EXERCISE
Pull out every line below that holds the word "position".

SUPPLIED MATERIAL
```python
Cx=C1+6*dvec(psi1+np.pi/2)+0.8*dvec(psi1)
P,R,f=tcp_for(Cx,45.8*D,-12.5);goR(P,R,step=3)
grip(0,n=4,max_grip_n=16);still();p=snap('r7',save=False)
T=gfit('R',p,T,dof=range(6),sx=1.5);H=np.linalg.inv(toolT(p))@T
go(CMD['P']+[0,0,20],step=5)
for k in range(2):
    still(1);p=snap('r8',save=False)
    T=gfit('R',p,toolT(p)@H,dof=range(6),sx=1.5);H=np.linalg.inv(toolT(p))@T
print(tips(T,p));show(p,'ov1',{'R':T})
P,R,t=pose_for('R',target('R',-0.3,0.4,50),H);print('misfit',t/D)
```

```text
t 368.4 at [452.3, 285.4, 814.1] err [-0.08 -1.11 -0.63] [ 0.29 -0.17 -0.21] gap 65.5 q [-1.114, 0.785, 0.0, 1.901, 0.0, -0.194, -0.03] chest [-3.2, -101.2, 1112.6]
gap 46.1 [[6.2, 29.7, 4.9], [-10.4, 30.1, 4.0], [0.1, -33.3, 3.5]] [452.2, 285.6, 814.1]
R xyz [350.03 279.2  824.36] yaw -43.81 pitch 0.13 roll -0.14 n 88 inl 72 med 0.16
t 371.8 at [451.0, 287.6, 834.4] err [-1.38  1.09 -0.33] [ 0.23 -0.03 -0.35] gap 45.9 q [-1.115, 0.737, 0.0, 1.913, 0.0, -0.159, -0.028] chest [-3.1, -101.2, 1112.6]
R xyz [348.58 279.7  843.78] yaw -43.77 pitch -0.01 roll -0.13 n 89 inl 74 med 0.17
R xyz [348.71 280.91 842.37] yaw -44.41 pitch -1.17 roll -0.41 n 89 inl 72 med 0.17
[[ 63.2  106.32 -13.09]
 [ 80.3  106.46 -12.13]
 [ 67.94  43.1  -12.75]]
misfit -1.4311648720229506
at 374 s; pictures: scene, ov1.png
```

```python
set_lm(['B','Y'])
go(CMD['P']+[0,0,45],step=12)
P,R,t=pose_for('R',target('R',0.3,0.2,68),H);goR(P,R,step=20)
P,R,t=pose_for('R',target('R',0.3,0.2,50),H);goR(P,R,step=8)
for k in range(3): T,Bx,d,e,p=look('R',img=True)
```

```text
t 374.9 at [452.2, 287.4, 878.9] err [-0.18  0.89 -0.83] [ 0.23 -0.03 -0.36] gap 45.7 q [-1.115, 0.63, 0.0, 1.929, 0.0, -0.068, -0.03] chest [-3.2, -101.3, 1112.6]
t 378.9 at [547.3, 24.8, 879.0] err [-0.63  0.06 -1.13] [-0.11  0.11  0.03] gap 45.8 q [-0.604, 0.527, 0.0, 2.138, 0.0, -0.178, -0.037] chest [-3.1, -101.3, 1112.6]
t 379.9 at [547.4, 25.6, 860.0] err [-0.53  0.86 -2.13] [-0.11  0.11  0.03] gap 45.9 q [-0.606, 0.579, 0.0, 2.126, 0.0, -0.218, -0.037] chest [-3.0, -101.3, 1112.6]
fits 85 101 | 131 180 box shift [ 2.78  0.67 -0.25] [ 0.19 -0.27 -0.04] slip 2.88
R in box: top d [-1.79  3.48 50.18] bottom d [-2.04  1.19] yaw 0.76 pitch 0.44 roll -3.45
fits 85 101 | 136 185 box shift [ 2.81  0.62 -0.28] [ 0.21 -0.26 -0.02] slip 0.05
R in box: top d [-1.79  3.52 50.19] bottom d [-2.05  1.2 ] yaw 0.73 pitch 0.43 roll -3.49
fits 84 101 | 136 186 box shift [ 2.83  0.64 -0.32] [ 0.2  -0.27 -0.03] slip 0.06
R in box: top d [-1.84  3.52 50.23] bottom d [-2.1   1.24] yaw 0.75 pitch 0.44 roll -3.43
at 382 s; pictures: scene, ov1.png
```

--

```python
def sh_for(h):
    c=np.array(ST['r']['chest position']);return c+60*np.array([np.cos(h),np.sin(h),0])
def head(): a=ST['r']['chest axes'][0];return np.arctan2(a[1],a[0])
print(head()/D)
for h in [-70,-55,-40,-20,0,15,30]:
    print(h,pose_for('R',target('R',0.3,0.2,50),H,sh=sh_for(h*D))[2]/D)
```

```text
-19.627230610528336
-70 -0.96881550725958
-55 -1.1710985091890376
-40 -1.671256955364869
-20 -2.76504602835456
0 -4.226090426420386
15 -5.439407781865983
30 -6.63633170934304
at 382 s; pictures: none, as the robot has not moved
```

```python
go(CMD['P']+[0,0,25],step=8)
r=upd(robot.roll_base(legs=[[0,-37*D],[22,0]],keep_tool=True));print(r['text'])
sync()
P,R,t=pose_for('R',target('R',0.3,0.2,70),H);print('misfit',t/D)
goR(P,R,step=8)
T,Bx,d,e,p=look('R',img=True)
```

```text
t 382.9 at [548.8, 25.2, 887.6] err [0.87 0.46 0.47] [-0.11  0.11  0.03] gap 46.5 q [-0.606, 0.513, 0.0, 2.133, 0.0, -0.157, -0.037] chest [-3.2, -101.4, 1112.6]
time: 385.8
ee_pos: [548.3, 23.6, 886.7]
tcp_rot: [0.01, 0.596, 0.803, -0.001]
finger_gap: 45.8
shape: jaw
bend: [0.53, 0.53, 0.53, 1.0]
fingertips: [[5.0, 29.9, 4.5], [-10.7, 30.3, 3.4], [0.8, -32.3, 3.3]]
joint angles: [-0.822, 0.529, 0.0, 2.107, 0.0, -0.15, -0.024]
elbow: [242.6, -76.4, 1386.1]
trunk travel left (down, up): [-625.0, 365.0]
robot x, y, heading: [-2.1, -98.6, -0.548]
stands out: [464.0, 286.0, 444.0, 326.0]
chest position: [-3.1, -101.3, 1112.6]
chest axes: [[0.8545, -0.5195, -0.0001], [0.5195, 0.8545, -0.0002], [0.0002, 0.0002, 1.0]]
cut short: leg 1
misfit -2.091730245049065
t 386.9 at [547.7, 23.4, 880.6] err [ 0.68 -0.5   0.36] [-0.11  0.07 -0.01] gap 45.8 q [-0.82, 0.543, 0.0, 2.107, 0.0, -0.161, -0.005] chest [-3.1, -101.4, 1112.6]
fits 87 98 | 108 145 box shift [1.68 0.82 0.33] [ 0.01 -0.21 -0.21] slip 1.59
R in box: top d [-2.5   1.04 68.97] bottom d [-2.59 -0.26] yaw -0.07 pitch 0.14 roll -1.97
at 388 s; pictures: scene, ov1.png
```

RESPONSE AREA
    c=np.array(ST['r']['chest position']);return c+60*np.array([np.cos(h),np.sin(h),0])
chest position: [-3.1, -101.3, 1112.6]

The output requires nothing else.